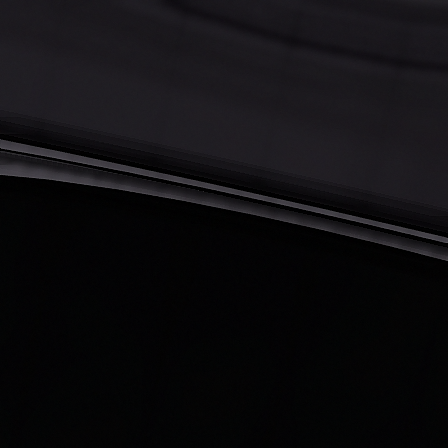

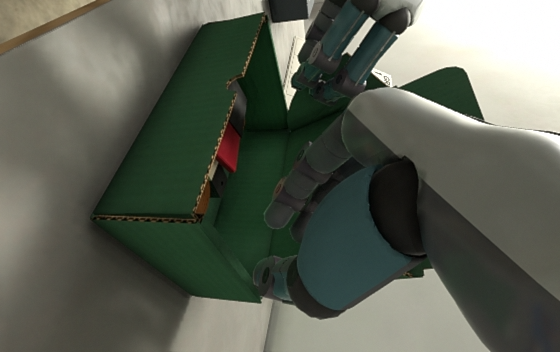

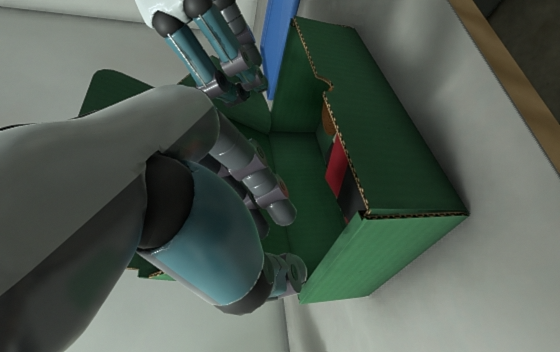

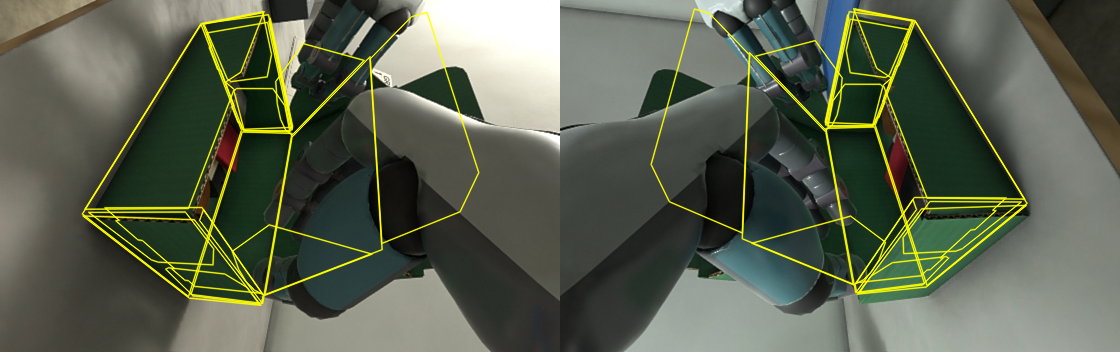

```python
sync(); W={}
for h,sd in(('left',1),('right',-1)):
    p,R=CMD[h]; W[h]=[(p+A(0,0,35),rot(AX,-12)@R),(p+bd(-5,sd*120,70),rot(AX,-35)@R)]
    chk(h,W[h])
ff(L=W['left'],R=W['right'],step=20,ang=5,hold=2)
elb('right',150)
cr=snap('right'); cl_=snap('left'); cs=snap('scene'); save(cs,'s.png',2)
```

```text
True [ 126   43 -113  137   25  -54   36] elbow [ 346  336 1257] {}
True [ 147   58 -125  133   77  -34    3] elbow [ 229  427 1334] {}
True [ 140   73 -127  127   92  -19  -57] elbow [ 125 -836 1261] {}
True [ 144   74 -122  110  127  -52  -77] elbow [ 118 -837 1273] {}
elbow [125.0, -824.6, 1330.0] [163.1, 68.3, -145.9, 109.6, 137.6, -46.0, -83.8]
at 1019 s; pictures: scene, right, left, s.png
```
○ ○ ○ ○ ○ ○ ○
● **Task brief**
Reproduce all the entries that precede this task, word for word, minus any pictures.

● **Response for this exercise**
```python
sync(); W={}
for h,sd in(('left',1),('right',-1)):
    p,R=CMD[h]; W[h]=[(p+A(0,0,35),rot(AX,-12)@R),(p+bd(-5,sd*120,70),rot(AX,-35)@R)]
    chk(h,W[h])
ff(L=W['left'],R=W['right'],step=20,ang=5,hold=2)
elb('right',150)
cr=snap('right'); cl_=snap('left'); cs=snap('scene'); save(cs,'s.png',2)
```

```text
True [ 126   43 -113  137   25  -54   36] elbow [ 346  336 1257] {}
True [ 147   58 -125  133   77  -34    3] elbow [ 229  427 1334] {}
True [ 140   73 -127  127   92  -19  -57] elbow [ 125 -836 1261] {}
True [ 144   74 -122  110  127  -52  -77] elbow [ 118 -837 1273] {}
elbow [125.0, -824.6, 1330.0] [163.1, 68.3, -145.9, 109.6, 137.6, -46.0, -83.8]
at 1019 s; pictures: scene, right, left, s.png
```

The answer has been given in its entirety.